Fieldstone wall near the Old North Bridge in Concord , MA .
What is your favorite stone wall?
In a recently published field guide, Exploring Stone Walls, I suggested a candidate for the most important stone wall in the Northeast.
My candidate is a simple stack of granite fieldstone boulders in Concord , MA , located between the Old North Bridge and the Reverend William Emerson House (later dubbed The Old Manse by Nathaniel Hawthorne). The bridge marks the place where the American Revolution began with a “shot heard round the world.” The Old Manse is the colonial-era house managed by the Trustees of Reservations (a statewide land trust) where Ralph Waldo, penned Nature, an early manifesto for the Transcendentalist movement. The primitive farmstead wall is one of many that line the battle road between Lexington and Concord , many of which are now incorporated into Minuteman National Park . I would like to think that this humble stone wall protected fields that helped nourish the colonial militia, provided cover from British musket fire (as described in Longfellow’s “Paul Revere’s Ride”), and helped inspire the rethinking of the relationship between humans and their natural world.

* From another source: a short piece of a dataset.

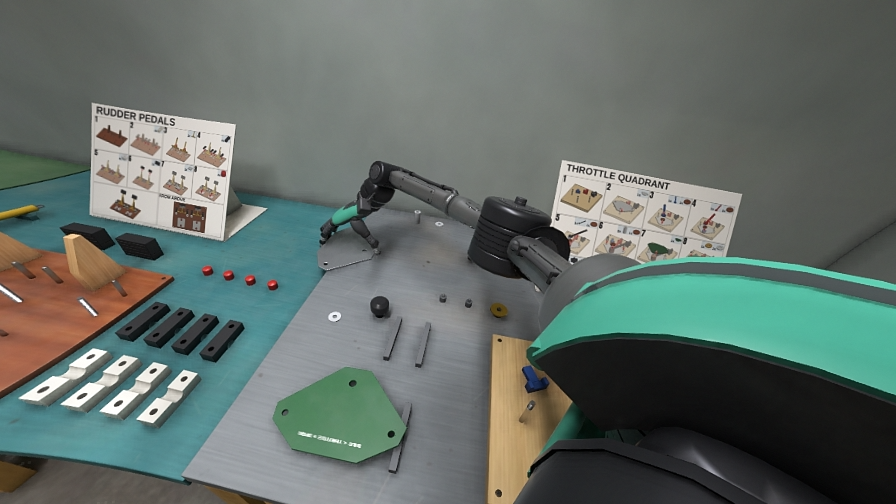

Please let me know what you think of my candidate for most important stone wall., or provide your own favorite as a candidate Simply log on to the SWI website, click on the link Contact the SWI, then respond by Email, phone, or surface mail.
SWI News
The four basic goals of the Stone Wall Initiative are to enhance the appreciation, investigation, and conservation of New England stone walls and to foster educational programs. We’ve made steady progress on all fronts since the debut in the summer of 2002. Our work, that of the SWI, has achieved national recognition, as shown by a recent (March-April, 2005 report in Preservation, the official magazine of the National Trust for Historic Preservation (www.preservationonline.org).

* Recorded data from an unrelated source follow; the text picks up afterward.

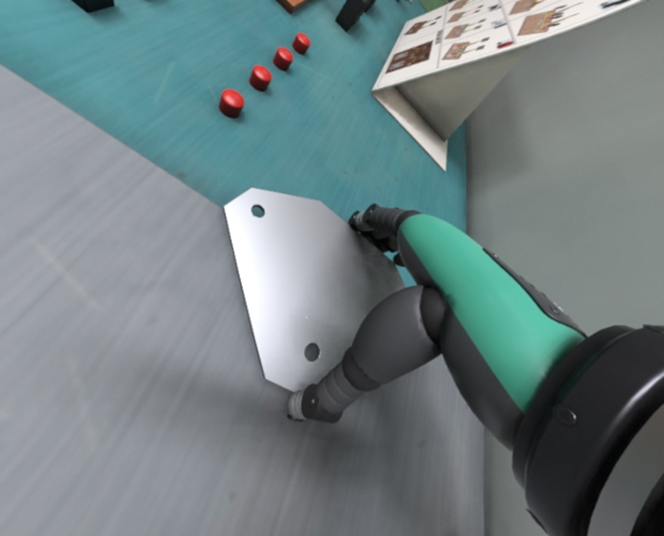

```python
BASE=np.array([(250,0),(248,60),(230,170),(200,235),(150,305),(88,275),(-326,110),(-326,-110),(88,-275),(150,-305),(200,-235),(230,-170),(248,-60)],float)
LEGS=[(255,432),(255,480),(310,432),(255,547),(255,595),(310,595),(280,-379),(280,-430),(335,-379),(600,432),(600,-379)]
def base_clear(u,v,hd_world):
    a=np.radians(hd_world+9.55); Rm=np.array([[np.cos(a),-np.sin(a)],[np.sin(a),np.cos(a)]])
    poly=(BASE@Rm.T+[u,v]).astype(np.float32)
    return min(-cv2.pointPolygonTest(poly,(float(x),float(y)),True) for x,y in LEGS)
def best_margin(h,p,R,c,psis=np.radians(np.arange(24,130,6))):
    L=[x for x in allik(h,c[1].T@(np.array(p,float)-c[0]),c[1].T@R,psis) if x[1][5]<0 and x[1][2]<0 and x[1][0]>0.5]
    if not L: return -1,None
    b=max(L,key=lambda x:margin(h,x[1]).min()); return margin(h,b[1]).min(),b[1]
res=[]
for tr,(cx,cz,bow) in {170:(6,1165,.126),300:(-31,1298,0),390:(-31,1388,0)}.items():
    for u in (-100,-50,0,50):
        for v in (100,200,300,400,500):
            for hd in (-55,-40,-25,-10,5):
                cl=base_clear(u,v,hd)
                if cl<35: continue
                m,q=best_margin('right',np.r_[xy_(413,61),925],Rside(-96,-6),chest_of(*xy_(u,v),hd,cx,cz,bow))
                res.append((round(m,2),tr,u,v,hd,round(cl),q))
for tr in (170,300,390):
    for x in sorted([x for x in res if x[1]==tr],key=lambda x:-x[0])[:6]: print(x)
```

Public lectures, workshops, readings, mapping projects, policy meetings, gallery talks, scientific symposia, and general brainstorming sessions are being held throughout the region by those involved in cultural resource management, heritage tourism, and environmental policy. SWI has upcoming events scheduled in every New England State . For details, go to www.stonewall.uconn.edu/events. A new calendar will be posted shortly.
The SWI now has an office on Horsebarn Hill on the Storrs campus of UConn in a facility operated by the Connecticut State Museum of Natural History within the College of Liberal Arts and Sciences. Research on using stone wall in the K-8 curriculum is supported by the National Science Foundation and will be coordinated through the TNE (Teachers for New Era) project at Uconn.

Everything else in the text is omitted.